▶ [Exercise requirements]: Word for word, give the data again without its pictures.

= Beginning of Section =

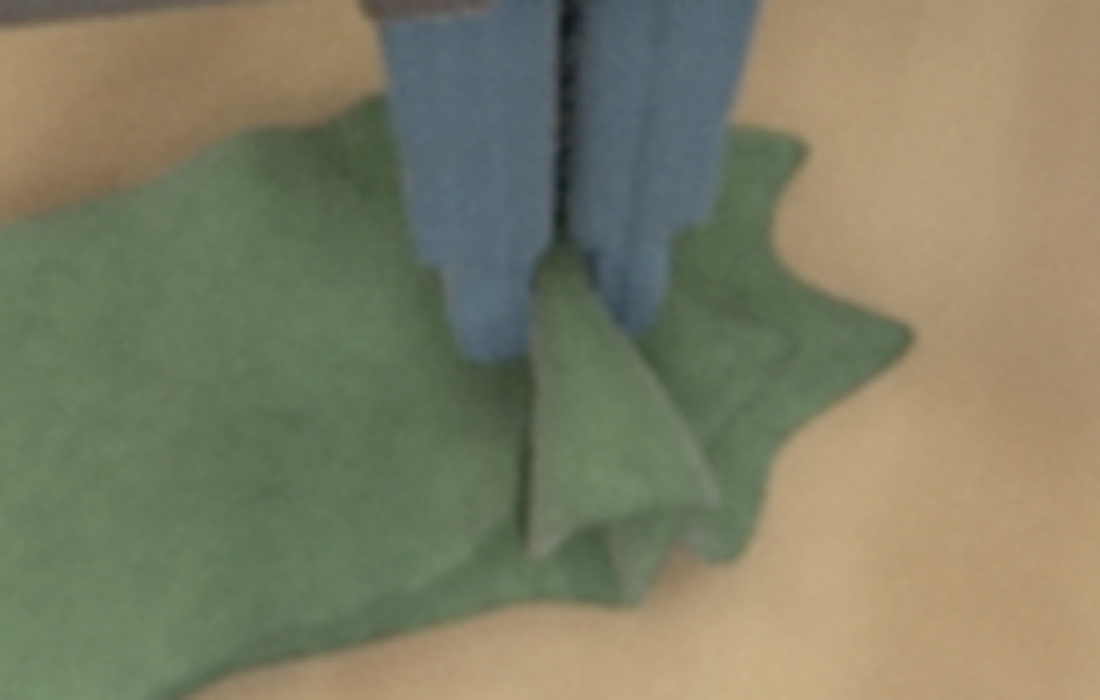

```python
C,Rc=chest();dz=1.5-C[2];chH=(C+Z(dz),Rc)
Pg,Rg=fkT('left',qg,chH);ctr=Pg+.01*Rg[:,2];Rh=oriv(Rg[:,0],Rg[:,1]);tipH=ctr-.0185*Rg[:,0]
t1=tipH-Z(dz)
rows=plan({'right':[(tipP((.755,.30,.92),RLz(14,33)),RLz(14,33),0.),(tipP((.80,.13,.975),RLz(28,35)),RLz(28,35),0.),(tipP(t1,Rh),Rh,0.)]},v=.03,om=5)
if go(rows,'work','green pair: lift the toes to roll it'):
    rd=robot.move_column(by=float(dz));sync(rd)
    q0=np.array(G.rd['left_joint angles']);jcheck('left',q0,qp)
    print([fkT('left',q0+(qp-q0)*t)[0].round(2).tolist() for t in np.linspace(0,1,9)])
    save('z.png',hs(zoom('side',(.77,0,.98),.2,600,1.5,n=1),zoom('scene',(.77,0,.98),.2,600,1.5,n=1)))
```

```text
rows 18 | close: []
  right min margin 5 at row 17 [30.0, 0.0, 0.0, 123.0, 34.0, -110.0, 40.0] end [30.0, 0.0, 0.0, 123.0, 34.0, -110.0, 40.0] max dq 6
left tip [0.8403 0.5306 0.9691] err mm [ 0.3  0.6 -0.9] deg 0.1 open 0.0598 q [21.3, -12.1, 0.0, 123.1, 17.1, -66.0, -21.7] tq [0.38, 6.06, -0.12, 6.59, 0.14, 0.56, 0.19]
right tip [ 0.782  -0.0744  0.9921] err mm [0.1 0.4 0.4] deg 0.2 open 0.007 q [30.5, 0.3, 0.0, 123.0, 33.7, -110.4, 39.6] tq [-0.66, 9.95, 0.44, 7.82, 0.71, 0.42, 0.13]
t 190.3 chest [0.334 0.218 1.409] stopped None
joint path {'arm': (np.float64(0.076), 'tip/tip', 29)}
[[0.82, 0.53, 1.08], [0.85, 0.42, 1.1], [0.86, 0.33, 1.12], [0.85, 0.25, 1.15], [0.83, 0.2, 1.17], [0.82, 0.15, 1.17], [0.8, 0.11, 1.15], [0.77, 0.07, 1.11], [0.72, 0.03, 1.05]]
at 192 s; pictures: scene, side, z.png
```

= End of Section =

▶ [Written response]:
```python
C,Rc=chest();dz=1.5-C[2];chH=(C+Z(dz),Rc)
Pg,Rg=fkT('left',qg,chH);ctr=Pg+.01*Rg[:,2];Rh=oriv(Rg[:,0],Rg[:,1]);tipH=ctr-.0185*Rg[:,0]
t1=tipH-Z(dz)
rows=plan({'right':[(tipP((.755,.30,.92),RLz(14,33)),RLz(14,33),0.),(tipP((.80,.13,.975),RLz(28,35)),RLz(28,35),0.),(tipP(t1,Rh),Rh,0.)]},v=.03,om=5)
if go(rows,'work','green pair: lift the toes to roll it'):
    rd=robot.move_column(by=float(dz));sync(rd)
    q0=np.array(G.rd['left_joint angles']);jcheck('left',q0,qp)
    print([fkT('left',q0+(qp-q0)*t)[0].round(2).tolist() for t in np.linspace(0,1,9)])
    save('z.png',hs(zoom('side',(.77,0,.98),.2,600,1.5,n=1),zoom('scene',(.77,0,.98),.2,600,1.5,n=1)))
```

```text
rows 18 | close: []
  right min margin 5 at row 17 [30.0, 0.0, 0.0, 123.0, 34.0, -110.0, 40.0] end [30.0, 0.0, 0.0, 123.0, 34.0, -110.0, 40.0] max dq 6
left tip [0.8403 0.5306 0.9691] err mm [ 0.3  0.6 -0.9] deg 0.1 open 0.0598 q [21.3, -12.1, 0.0, 123.1, 17.1, -66.0, -21.7] tq [0.38, 6.06, -0.12, 6.59, 0.14, 0.56, 0.19]
right tip [ 0.782  -0.0744  0.9921] err mm [0.1 0.4 0.4] deg 0.2 open 0.007 q [30.5, 0.3, 0.0, 123.0, 33.7, -110.4, 39.6] tq [-0.66, 9.95, 0.44, 7.82, 0.71, 0.42, 0.13]
t 190.3 chest [0.334 0.218 1.409] stopped None
joint path {'arm': (np.float64(0.076), 'tip/tip', 29)}
[[0.82, 0.53, 1.08], [0.85, 0.42, 1.1], [0.86, 0.33, 1.12], [0.85, 0.25, 1.15], [0.83, 0.2, 1.17], [0.82, 0.15, 1.17], [0.8, 0.11, 1.15], [0.77, 0.07, 1.11], [0.72, 0.03, 1.05]]
at 192 s; pictures: scene, side, z.png
```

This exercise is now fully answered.